In this progression, the C major scale (like an all-purpose room) changes its function constantly. The modes it functions in can even be compared to the different uses of a real all-purpose room; we’ll call Ionian pizza, Aeolian dodgeball, Dorian latchkey and Mixolydian sock hop.

Now before you go off improvising in the ancient and glorious mode of C Pizza, realize that the real power of modes is in knowing how to make your scale choices and ensuing improvisation most efficient. Learn to analyze chord progressions so that you can spot chords diatonic or native to the same key. For many songs, most of the chords will be in the same key. For these chords you would use the same scale for soloing.

Here’s the complete order of modes over their corresponding chord in any given major key:















Using the chords from our nifty progression above:

C maj is the I chord and so the C major scale functions in C Ionian mode when played over it.

A min is the vi chord and so the C major scale functions in A Aeolian mode when played over it.

D min is the ii chord and so the C major scale functions in D Dorian mode when played over it.

G maj is the V chord and so the C major scale functions in G Mixolydian mode when played over it.

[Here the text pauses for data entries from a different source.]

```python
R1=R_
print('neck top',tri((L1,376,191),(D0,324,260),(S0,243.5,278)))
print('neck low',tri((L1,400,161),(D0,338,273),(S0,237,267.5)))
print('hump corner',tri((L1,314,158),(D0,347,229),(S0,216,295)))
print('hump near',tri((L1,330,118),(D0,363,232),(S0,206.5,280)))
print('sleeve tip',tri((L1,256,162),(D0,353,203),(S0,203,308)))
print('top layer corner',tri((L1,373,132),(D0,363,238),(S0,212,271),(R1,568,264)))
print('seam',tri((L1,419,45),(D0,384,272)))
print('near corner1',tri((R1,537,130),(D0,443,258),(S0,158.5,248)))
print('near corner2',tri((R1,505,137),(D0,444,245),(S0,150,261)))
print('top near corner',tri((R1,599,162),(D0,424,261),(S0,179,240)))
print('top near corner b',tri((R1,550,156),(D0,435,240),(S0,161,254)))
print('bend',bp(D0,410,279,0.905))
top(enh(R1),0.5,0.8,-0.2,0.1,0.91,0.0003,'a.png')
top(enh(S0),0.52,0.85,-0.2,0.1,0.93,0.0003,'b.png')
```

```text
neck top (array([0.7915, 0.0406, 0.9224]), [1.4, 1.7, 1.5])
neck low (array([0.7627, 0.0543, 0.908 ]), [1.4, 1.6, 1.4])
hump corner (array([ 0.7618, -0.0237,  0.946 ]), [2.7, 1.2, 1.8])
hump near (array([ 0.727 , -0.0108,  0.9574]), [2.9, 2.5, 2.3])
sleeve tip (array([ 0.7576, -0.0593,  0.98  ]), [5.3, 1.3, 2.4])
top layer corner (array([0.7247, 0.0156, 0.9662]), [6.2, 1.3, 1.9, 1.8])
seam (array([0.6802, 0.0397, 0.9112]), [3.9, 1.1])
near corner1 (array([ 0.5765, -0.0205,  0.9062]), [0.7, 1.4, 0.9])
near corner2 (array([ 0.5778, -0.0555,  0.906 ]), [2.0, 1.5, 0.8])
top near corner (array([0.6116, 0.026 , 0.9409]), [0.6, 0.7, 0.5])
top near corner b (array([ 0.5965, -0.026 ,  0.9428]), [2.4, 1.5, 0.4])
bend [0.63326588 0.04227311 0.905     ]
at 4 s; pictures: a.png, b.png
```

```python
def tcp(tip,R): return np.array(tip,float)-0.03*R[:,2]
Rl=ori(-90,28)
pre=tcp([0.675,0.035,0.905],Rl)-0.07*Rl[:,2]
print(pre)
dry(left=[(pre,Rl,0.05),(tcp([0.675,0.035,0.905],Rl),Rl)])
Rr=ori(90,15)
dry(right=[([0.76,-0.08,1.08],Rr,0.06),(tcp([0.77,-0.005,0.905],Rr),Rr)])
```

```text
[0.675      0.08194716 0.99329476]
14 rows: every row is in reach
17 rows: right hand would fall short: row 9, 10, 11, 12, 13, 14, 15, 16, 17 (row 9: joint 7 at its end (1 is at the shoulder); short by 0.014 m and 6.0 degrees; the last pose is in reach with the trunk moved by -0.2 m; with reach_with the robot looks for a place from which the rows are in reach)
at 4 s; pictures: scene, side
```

Here’s a different progression:

C maj/E min/F maj/G maj (I/iii/IV/V)

Our ears and knowledge of key centers and modes tells us that this progression is in C major and all the chords are diatonic to C major. This means we can use a C major scale to blaze over this one too (it’s a very straight-laced ditty so blaze gently).

The C major scale you play will change modes with every chord change starting in C Ionian and going into E Phrygian then F Lydian and finally G Mixolydian…or G sock hop if you prefer.

So the next time you see a progression, analyze the chords to determine:

1)    The key and I chord of the progression

2)    For all the chords diatonic to this key, use the scale based on that key/I chord (like the C major scale for a C major progression).

That’s how you use modes. If you are utterly perplexed by this information, reach out and ask for help in the comments section. If you got this stuff down, don’t worry; this is only the beginning. So until next time, grab your favorite instrument and make some beautiful music.

The world is waiting.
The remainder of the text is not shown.